Lettre à un lavoir
Comment ça va mon vieux ? Ça fait un moment. Je sais, il n’y a plus que la lumière pour te rendre visite. Elle ne doit pas trouver grand-chose à refléter, à part des poutres rongées par les mites et la mousse qui danse toute seule au fond de ton bassin.
Avoue que tu t'es quand même régalé pendant quelques siècles, et avec une belle vue... toutes ces poitrines qui rebondissent au-dessus de toi, ces bras vigoureux qui battent tordent et pressent le linge. Et les bavardages, les ragots, les secrets…
Pendant des siècles tu as été pour les femmes un défouloir, un lieu de rêverie, un point de renseignement, un confessionnal, un tribunal. Aujourd’hui il n’y a que les touristes qui s’arrêtent le temps d’une photo pittoresque. Parfois peut-être un gars du coin qui vient frotter sa botte crottée contre toi. Un chien errant qui lape quelques coups. Des oiseaux écrasés par la canicule qui viennent chercher de l’ombre. Et puis il y a les naufragés de l'époque comme moi. Pour nous tu es un écrin d’immobilité et de silence. Un bâtiment inutile qui accueille tout ce qu’on veut bien y déposer. Un abri pour les cris. Ceux qu’on entend et puis tous les autres.

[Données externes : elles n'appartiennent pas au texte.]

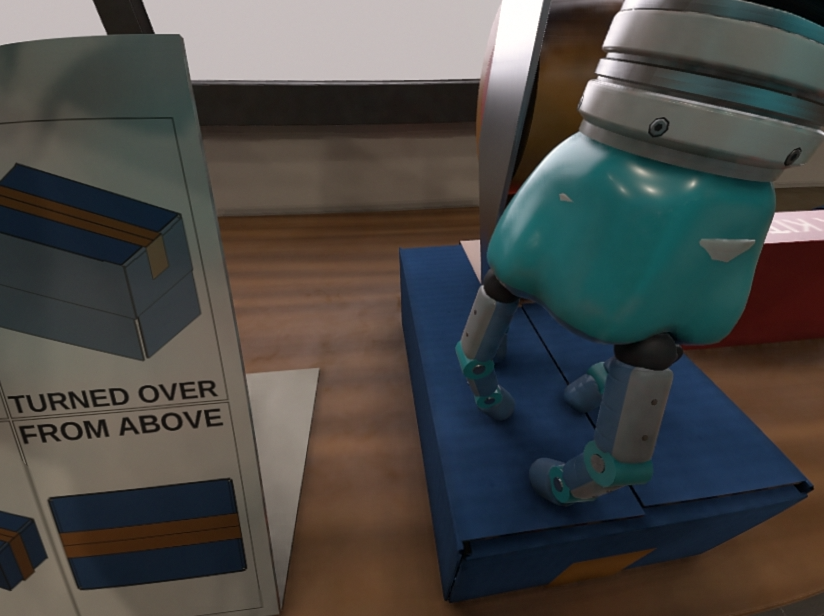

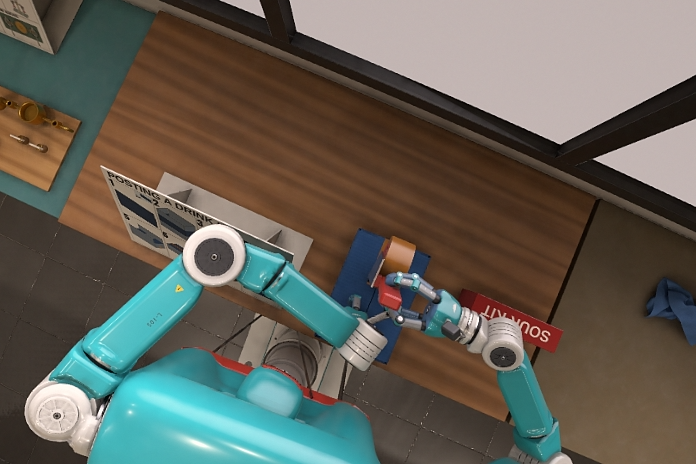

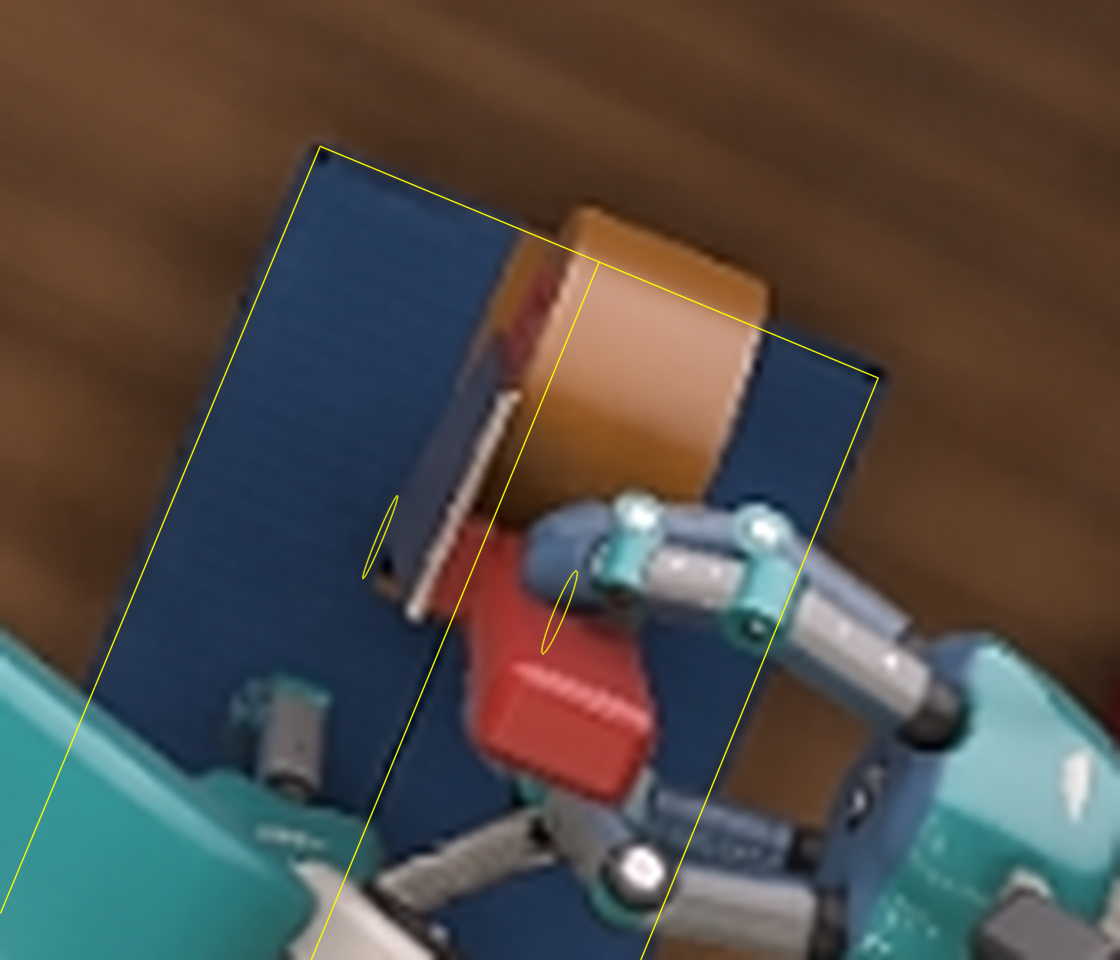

Et il y a la place, entre l’eau et la pierre. De quoi donner en même temps force et paix. Comme sur le petit pont au-dessus du ruisseau, devant le torrent qui se déverse au milieu des gorges, devant la mer qui claque sur les rochers, devant la goutte d’eau du stalactite qui creuse la roche. Quelque chose se dépose et lutte en même temps, partout où se rencontrent l'eau et la pierre.
Je sais que tu n’as pas grand-chose à voir avec les bassins ni les fontaines des places. Majestueuses, protocolaires, bien au centre, au garde-à-vous, elles gardent la mémoire qui se raconte dans les livres et les musées. Toi tu racontes une autre histoire, planquée en contrebas, protégée par la mousse et l’obscurité.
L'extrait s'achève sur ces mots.